Naren hanya terdiam menggigit bibir. Namun lama kelamaan mulutnya gatal untuk tidak mengomentari tingkah ajaib keponakannya itu.
"Mau kapan dimakannya?! Apa mau nunggu sampai waiternya balik lagi ke sini beresin semuanya??" ketus Naren saat Tessa tak juga menyantap hidangan di hadapan mereka.
"Sabar elah, belum beres!" tukas Tessa.
Sepuluh menit kemudian, Tessa menyimpan ponselnya di atas meja, tersenyum puas karena foto yang diinginkannya sudah didapatkan.
"Oke ayo makan!" ucapnya sambil menepuk kedua tangannya.
"Ngga usah tepuk tangan segala kali, memangnya ini acara makan buat ultah?" sindir Naren.
"He he he ... refleks Om!" ucap Tessa nyengir.
Naren tak menghiraukan keponakannya lagi. Dia mulai menyantap makan siangnya dengan porsi secukupnya. Lagipula dia harus menjaga berat badannya agar tetap ideal, dan agar workout yang rutin dilakukannya tidak menjadi sia-sia.
"Om, tahu ngga masa temanku disuruh nikah sama mamanya." Cerita Tessa.
"Bagus dong, daripada anaknya ngga punya bapak." Respon Naren, asal.
"Iih, Om apaan sih, kok bilangnya gitu?"
"Ya itu, mendingan nikah kan?! Om setuju dengan orang tuanya."
"Om ngaco deh, emang anak siapa, Om kira dia hamil duluan gitu?"
"Iya, kan tadi kamu yang bilang, katanya biar ada bapaknya." Ujar Naren tanpa memedulikan Tessa yang membelalakkan matanya.
"Itu omongan Om, aku ngga ada ngomong kayak gitu!" ucap Tessa cemberut.
"Ya udah ah, ngapain juga ngomongin orang lain. Mending kamu fokuskan pikiran kamu buat belajar, biar cepat lulus." Nasihat Naren.
"Belajar rajin juga tetap aja lulusnya barengan yang lain, ngga bakalan jadi lebih awal!" tukas Tessa, memeletkan lidahnya pada Naren.
"Siapa bilang? Kalau kamu pintar, kamu bisa ikut kelas akselerasi." Ujar Naren yang tidak digubris Tessa.
Tessa sudah hampir menghabiskan semua makanan yang ada di meja. Untuk urusan makan, dia memang sudah expert. Lupakan body goals, diet, atau apa pun itu yang biasanya jadi pertimbangan para wanita seusianya.

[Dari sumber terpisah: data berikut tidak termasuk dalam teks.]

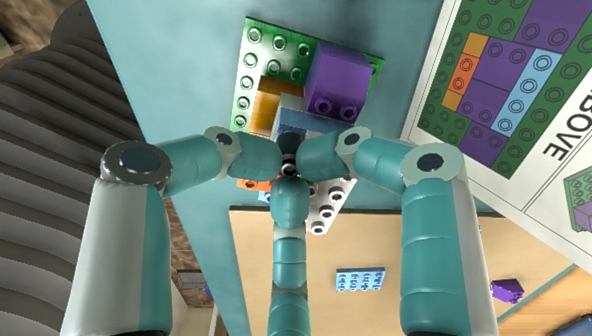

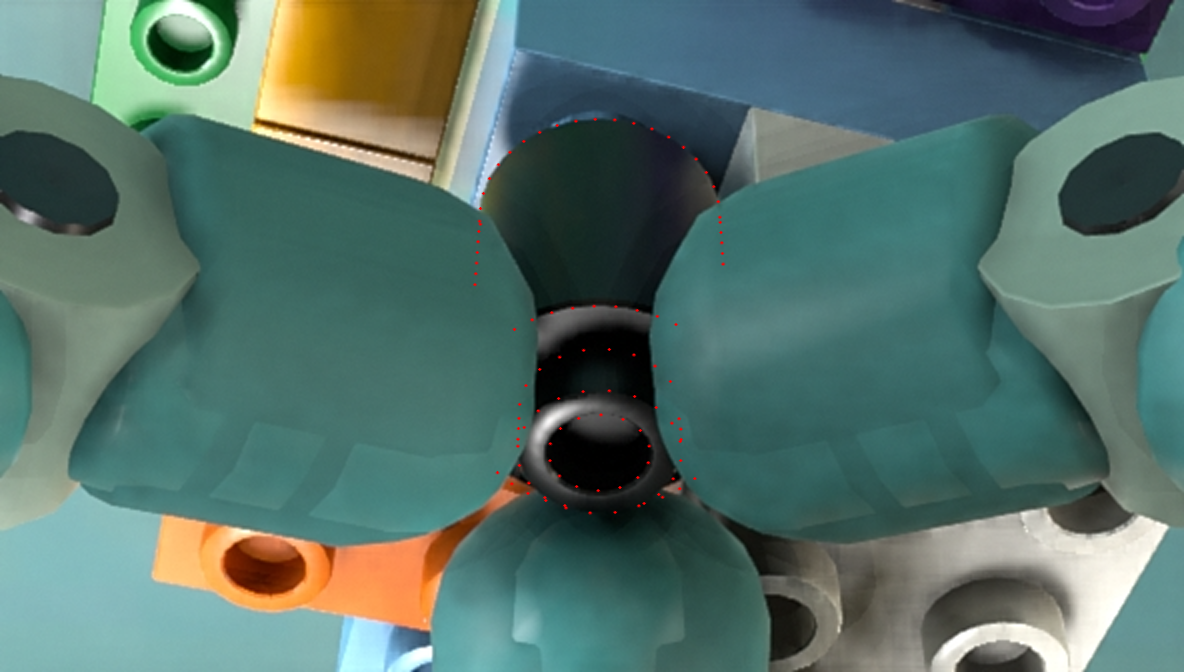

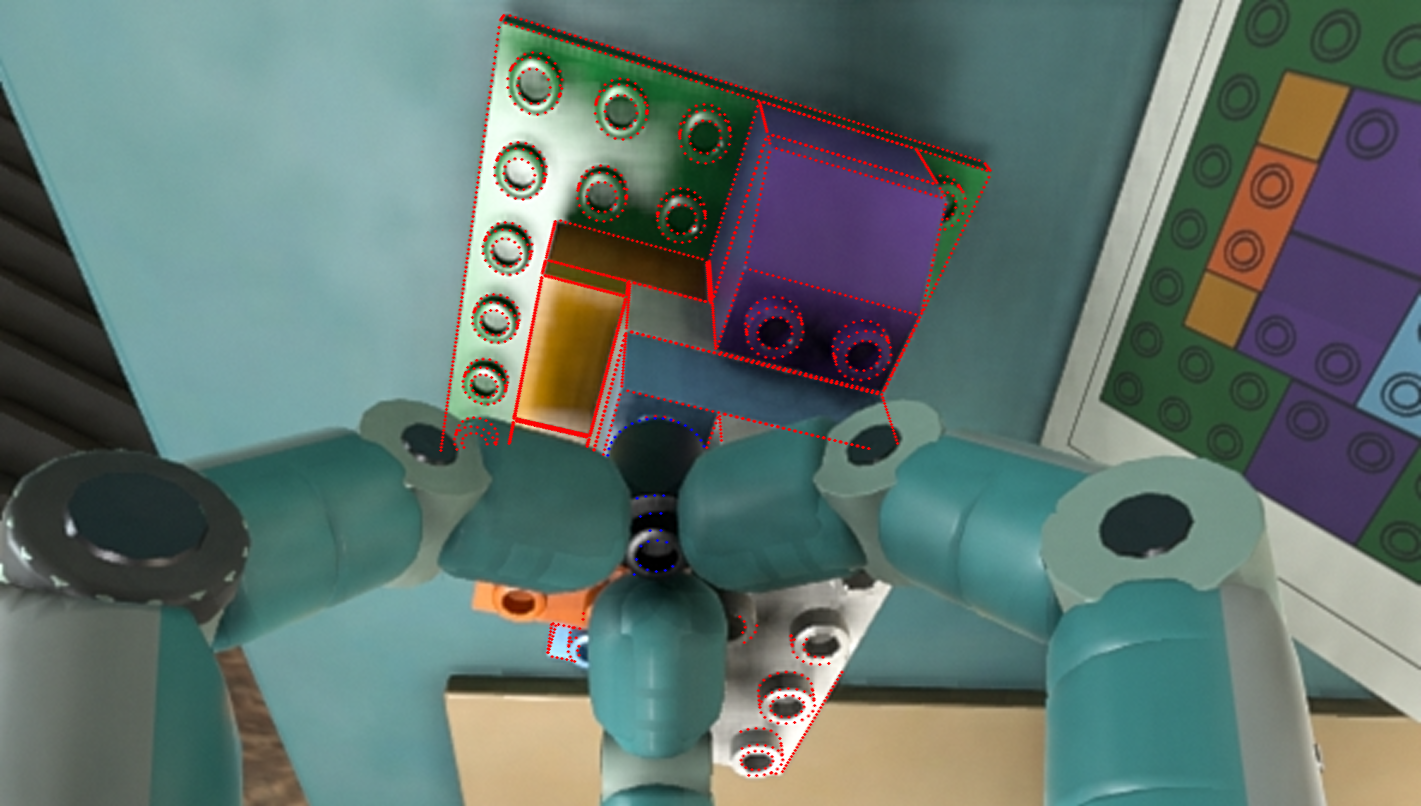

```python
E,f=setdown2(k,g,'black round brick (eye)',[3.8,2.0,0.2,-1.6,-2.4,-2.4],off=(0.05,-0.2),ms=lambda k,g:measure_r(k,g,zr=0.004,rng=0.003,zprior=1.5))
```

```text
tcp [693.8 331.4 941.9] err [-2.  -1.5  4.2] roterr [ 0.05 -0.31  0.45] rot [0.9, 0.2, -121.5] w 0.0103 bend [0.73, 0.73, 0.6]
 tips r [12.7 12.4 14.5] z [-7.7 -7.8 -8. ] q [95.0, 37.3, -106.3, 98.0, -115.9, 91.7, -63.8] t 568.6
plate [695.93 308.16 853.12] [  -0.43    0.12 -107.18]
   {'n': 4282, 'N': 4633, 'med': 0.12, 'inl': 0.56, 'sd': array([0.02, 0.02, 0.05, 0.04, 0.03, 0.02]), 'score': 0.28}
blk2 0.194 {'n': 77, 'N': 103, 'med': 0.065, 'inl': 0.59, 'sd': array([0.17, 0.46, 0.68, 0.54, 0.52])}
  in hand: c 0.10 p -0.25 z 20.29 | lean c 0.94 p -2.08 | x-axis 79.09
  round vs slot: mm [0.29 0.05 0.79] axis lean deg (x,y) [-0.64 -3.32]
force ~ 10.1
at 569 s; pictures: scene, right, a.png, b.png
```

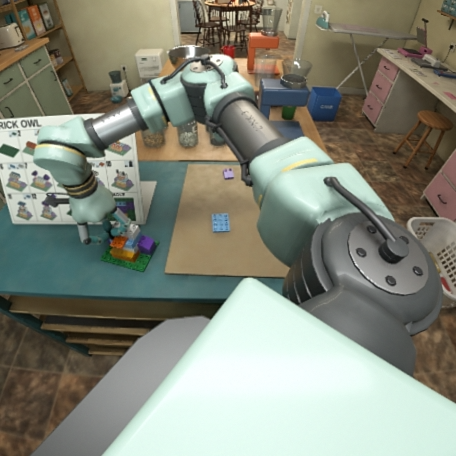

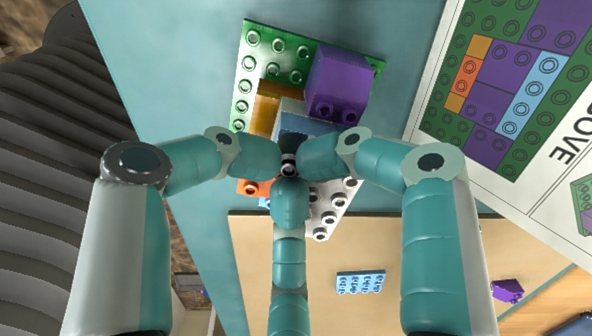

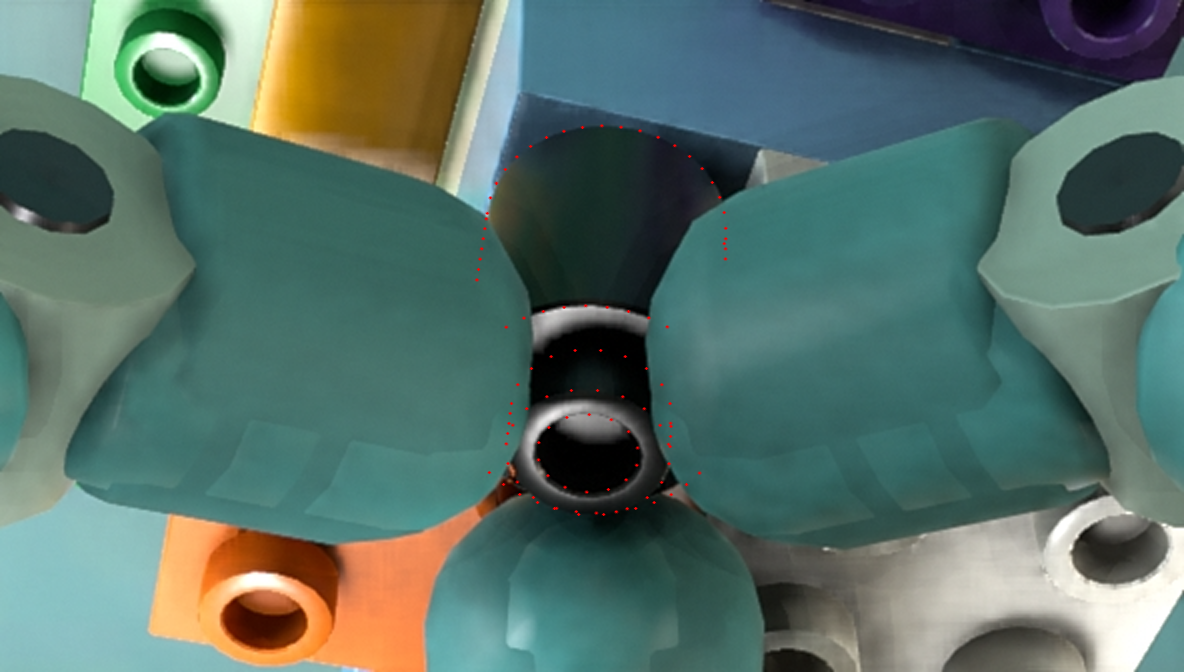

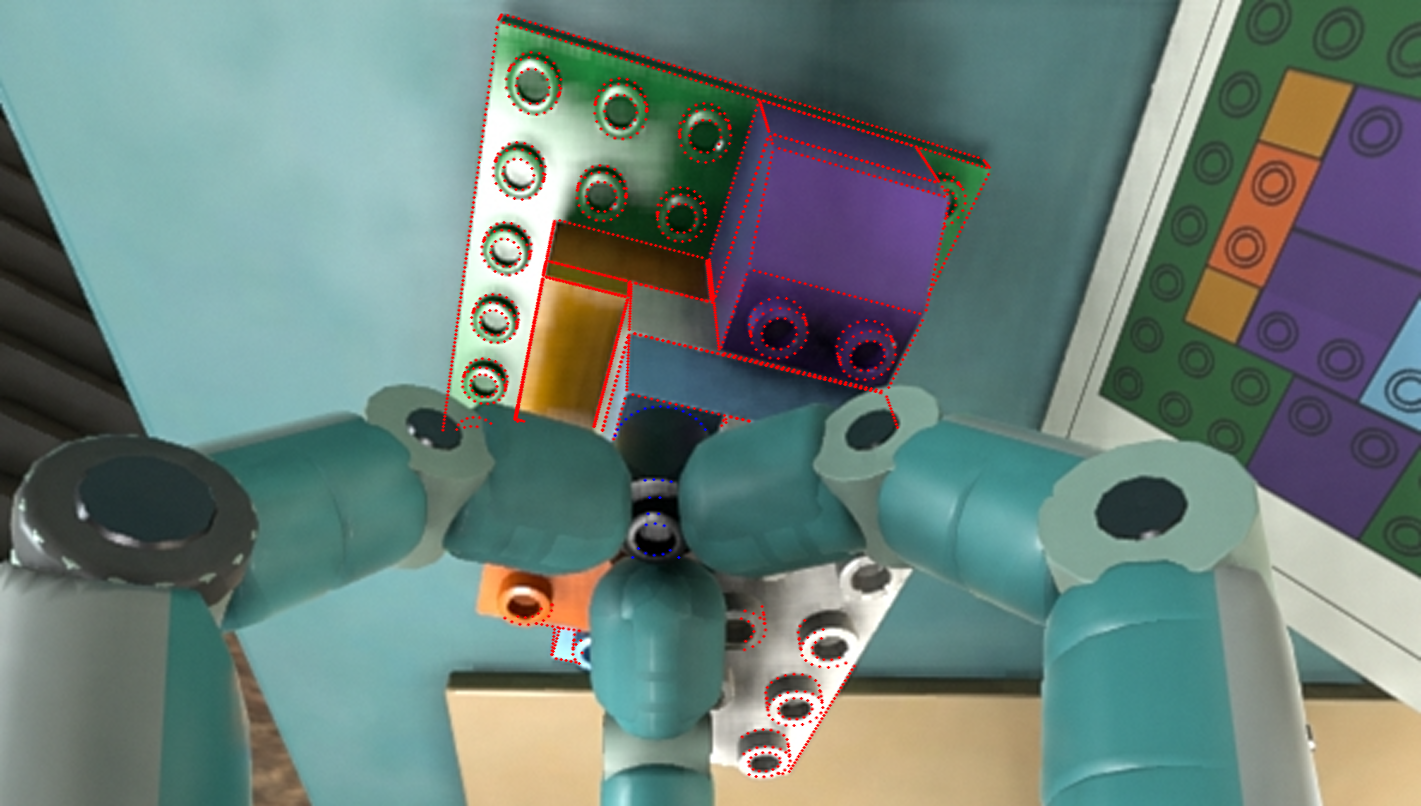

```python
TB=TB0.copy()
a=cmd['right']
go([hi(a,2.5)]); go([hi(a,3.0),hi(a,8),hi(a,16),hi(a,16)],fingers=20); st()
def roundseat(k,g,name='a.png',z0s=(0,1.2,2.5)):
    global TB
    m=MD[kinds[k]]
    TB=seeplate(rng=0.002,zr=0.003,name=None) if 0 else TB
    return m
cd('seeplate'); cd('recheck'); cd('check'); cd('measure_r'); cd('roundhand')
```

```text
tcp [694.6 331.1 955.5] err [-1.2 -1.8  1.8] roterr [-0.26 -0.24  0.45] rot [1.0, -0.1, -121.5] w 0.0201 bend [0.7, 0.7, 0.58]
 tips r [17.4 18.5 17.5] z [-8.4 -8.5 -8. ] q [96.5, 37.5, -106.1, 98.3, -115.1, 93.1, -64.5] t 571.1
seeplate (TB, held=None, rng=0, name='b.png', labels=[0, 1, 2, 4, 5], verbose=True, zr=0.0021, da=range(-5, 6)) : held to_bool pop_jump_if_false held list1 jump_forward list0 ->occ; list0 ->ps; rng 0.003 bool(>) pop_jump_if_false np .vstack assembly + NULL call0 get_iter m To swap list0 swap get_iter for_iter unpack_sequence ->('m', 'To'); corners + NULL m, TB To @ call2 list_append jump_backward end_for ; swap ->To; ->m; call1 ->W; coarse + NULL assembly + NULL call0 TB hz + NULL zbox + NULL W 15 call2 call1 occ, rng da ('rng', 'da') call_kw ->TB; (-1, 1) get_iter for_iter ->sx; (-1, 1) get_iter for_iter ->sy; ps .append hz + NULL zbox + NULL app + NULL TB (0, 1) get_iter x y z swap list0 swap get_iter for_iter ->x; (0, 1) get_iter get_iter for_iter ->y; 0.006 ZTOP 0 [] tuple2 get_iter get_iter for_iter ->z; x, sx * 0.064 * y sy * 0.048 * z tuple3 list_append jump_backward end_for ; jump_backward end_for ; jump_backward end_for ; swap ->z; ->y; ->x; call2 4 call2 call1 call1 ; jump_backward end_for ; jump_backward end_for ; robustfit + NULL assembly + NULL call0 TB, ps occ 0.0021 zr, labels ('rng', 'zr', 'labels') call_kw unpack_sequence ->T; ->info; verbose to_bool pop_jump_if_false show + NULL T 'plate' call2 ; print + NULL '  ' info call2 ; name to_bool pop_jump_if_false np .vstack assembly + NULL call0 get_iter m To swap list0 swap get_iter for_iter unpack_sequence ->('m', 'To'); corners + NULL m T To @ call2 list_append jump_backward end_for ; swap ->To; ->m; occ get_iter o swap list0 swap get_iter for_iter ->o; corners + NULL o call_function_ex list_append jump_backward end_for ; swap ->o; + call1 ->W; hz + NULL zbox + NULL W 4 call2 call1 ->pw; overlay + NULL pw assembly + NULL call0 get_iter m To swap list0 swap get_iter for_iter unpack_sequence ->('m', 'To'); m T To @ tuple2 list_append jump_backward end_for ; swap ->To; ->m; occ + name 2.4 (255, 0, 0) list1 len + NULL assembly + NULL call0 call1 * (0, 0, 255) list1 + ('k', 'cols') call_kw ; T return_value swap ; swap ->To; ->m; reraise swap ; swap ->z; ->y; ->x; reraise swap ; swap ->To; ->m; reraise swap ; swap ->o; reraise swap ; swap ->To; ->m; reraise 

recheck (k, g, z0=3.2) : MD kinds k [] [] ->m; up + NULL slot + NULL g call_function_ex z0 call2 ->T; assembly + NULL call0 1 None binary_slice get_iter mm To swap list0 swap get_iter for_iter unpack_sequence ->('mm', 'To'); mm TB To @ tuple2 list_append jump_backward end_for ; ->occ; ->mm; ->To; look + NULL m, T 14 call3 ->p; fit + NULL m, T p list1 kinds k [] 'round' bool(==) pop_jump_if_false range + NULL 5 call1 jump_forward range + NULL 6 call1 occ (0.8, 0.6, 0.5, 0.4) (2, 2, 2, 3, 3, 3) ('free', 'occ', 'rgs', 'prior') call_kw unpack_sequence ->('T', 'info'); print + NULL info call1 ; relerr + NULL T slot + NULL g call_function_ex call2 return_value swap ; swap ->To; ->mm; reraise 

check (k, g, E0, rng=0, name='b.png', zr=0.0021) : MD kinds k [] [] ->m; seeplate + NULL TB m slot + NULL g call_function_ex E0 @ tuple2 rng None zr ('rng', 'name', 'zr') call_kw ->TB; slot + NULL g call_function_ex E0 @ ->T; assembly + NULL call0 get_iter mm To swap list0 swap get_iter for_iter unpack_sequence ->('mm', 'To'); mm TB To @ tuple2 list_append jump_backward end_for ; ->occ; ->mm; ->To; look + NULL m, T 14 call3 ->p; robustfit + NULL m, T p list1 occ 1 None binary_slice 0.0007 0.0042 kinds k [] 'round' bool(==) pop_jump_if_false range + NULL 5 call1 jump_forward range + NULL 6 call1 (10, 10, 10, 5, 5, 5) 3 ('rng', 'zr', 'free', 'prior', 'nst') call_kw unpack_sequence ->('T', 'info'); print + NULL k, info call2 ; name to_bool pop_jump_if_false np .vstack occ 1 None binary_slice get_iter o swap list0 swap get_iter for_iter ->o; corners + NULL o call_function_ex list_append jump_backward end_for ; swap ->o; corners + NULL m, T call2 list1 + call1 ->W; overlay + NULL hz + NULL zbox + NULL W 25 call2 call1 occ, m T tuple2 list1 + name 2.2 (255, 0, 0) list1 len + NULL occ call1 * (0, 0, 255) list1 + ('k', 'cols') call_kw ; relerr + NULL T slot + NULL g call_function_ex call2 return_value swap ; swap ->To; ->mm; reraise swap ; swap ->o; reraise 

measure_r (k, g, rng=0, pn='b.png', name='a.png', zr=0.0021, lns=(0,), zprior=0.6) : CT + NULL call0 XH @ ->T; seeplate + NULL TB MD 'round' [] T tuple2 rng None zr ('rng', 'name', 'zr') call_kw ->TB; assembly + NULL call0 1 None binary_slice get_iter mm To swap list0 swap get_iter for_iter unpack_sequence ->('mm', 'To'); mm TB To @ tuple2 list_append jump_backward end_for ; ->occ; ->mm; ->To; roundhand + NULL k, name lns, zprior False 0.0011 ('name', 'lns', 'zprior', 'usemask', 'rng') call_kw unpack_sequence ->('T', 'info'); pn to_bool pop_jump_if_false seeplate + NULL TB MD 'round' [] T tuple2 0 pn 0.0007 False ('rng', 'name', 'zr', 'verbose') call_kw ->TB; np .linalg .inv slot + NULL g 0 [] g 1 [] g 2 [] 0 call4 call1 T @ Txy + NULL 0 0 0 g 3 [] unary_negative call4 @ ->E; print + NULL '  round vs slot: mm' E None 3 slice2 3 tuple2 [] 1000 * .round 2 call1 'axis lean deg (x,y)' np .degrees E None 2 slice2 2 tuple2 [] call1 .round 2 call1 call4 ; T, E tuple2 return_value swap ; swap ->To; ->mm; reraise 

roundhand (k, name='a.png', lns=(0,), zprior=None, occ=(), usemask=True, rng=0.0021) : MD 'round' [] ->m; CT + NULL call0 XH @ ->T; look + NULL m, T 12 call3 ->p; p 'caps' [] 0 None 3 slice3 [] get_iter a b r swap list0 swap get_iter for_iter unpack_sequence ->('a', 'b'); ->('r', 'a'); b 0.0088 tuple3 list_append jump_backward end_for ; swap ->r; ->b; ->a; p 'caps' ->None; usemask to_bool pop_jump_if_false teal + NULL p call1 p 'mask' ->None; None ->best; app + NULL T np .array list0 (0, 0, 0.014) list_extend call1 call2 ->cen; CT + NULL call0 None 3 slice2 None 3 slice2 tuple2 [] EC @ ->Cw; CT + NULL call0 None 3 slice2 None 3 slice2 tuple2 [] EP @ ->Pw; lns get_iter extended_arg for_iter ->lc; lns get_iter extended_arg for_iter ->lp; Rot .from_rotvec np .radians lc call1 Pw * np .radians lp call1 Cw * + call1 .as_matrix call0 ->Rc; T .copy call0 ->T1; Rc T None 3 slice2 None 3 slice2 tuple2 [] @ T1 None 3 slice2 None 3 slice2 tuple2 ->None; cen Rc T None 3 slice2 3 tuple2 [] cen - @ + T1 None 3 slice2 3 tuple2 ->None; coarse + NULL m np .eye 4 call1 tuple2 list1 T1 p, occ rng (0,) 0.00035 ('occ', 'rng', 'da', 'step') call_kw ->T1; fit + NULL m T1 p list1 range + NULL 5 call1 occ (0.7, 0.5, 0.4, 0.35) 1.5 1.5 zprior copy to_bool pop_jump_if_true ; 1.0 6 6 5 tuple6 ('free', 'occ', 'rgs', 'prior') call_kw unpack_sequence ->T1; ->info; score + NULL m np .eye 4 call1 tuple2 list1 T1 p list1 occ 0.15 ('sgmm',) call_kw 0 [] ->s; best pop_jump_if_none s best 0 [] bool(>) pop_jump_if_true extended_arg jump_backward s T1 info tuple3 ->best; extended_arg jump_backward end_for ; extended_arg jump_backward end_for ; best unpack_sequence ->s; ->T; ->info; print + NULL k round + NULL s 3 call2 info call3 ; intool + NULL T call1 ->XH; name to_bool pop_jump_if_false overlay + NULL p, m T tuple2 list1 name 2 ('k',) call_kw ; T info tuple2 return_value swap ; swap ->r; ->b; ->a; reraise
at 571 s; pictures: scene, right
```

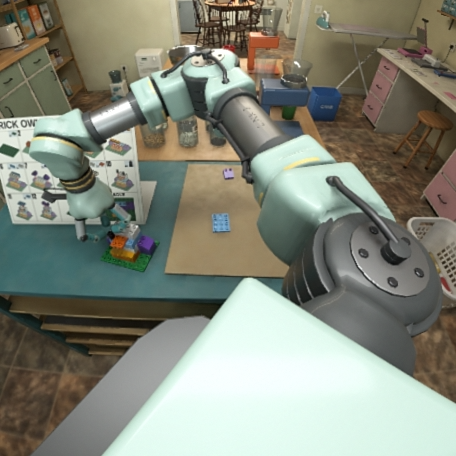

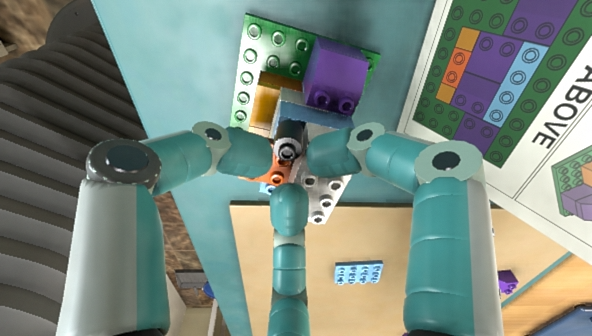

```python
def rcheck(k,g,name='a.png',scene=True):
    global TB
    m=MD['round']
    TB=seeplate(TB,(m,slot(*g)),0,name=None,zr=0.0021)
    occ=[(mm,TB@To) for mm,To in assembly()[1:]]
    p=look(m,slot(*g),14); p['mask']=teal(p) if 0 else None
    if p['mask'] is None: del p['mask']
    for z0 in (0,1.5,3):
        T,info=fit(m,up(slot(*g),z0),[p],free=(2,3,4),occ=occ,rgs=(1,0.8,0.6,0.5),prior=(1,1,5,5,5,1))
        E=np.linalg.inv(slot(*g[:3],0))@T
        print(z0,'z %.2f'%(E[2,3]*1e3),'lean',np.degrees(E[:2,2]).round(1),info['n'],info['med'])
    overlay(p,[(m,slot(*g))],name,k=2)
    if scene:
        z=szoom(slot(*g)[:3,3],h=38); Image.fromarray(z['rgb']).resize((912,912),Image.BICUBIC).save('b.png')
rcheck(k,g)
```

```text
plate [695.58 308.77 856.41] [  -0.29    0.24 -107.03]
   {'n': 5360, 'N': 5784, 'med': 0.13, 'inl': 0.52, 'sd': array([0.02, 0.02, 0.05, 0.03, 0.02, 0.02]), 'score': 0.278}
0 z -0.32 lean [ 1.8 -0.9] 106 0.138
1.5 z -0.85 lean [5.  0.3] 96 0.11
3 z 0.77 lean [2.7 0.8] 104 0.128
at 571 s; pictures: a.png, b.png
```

"Ngomong-ngomong, kenapa kamu udah pulang jam segini?"
"Kepo amat sih!!" elak Tessa. Sengaja ingin membuat Naren kesal.
"Apaan lagi, cepetan makannya trus langsung pulang!" sungut Naren kesal.
"Dihh … marah! Sori ye, abis ini aku masih ada les." Beritahu Tessa, dibarengi sendawa keras yang keluar dari mulutnya.
"Ngga sopan banget jadi cewek." Gerutu Naren sambil menggeleng-gelengkan kepalanya.
"Sori, refleks!" ucapnya cuek.
"Dari tadi bilangnya refleks, refleks, ngga kreatif! Nanti kamu kentut, apa mau dibilang refleks juga?!" dumel Naren, balas membuat Tessa kesal.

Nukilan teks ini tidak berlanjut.